A Change in Horror Movies

Not only did Night of the Living Dead change the zombie from a mindless servant of a curse or voodoo priest into a ravenous creature to be feared, but it also affected the horror genre as a whole. While seen as a horror classic today, the movie was largely panned at the time of its release for being too graphic and too scary for audiences. As hard as it is to imagine in a world where we have things like the Saw franchise the Hostel films, but there was a time when horror movies were largely considered fun little diversions and were screened in Saturday matinees for all audiences. As the MPAA rating system hadn't been rolled out yet, viewers of all ages were able to buy tickets to see Night of the Living Dead at theaters nationwide.

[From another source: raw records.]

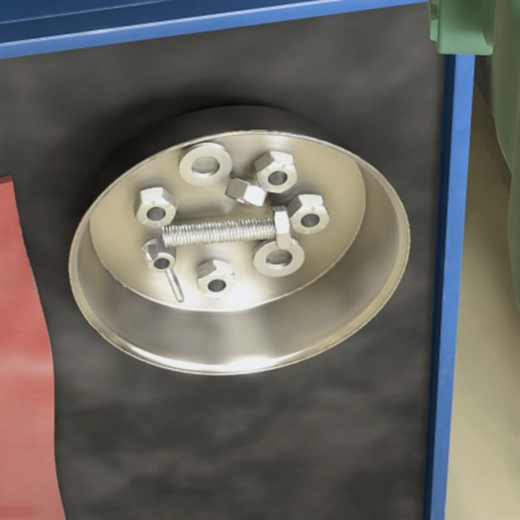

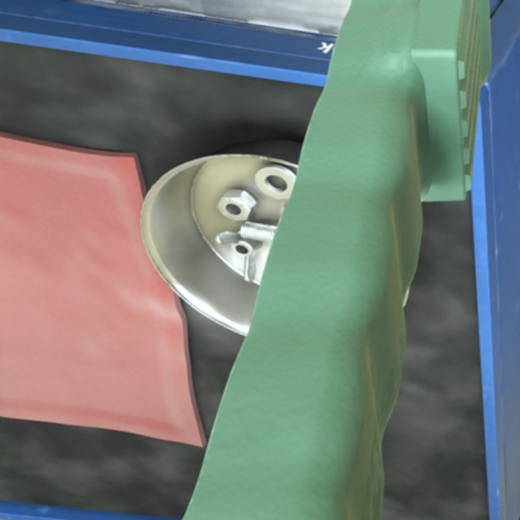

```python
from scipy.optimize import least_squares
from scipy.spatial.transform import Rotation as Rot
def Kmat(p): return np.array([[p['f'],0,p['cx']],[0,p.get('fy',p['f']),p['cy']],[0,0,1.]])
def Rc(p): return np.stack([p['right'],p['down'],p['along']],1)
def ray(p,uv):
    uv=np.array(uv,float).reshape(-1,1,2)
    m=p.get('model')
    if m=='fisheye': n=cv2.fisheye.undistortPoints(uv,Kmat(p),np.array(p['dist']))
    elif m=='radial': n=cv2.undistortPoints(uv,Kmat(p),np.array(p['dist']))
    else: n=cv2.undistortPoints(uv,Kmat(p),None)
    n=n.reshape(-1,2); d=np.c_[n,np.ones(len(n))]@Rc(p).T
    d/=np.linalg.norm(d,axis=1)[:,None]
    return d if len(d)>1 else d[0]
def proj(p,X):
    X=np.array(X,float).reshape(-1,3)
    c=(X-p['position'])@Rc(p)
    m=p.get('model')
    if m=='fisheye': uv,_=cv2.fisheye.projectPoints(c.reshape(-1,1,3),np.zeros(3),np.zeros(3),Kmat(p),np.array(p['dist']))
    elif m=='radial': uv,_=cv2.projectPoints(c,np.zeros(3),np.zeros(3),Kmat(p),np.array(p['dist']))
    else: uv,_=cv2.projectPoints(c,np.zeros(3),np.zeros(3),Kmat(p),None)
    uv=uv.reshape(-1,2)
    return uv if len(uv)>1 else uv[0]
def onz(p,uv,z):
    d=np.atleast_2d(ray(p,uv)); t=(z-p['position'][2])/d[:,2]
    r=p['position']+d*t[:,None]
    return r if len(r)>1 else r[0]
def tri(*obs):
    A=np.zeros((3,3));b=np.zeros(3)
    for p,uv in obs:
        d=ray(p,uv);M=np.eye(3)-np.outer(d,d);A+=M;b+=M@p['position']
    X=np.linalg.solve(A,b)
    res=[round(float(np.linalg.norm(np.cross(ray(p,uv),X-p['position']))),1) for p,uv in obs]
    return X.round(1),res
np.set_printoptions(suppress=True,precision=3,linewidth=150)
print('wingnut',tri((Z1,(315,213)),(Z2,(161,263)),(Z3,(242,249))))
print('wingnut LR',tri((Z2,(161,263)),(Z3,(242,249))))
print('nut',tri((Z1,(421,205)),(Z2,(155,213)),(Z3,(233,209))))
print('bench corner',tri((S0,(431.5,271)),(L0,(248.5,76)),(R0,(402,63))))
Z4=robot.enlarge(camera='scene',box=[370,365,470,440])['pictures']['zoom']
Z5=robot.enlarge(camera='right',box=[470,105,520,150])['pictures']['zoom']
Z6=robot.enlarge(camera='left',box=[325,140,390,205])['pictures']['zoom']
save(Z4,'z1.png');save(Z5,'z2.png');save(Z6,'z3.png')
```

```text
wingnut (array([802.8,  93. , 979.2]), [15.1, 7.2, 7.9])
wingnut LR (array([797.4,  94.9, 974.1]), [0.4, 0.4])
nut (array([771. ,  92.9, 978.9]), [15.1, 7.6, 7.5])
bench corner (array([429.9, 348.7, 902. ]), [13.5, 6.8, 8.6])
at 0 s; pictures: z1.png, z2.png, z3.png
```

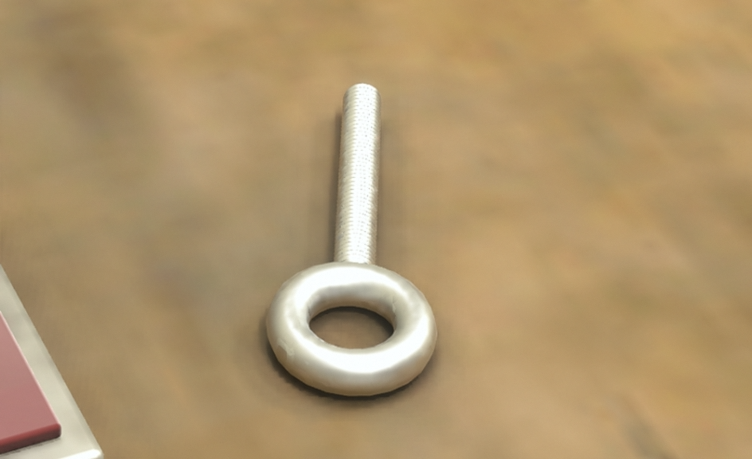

Legendary film reviewer Roger Ebert attended one of these matinee showings and wrote about his experience:

"The kids in the audience were stunned. There was almost complete silence. The movie had stopped being delightfully scary about halfway through, and had become unexpectedly terrifying. There was a little girl across the aisle from me, maybe nine years old, who was sitting very still in her seat and crying... It's hard to remember what sort of effect this movie might have had on you when you were six or seven. But try to remember. At that age, kids take the events on the screen seriously, and they identify fiercely with the hero. When the hero is killed, that's not an unhappy ending but a tragic one: Nobody got out alive. It's just over, that's all."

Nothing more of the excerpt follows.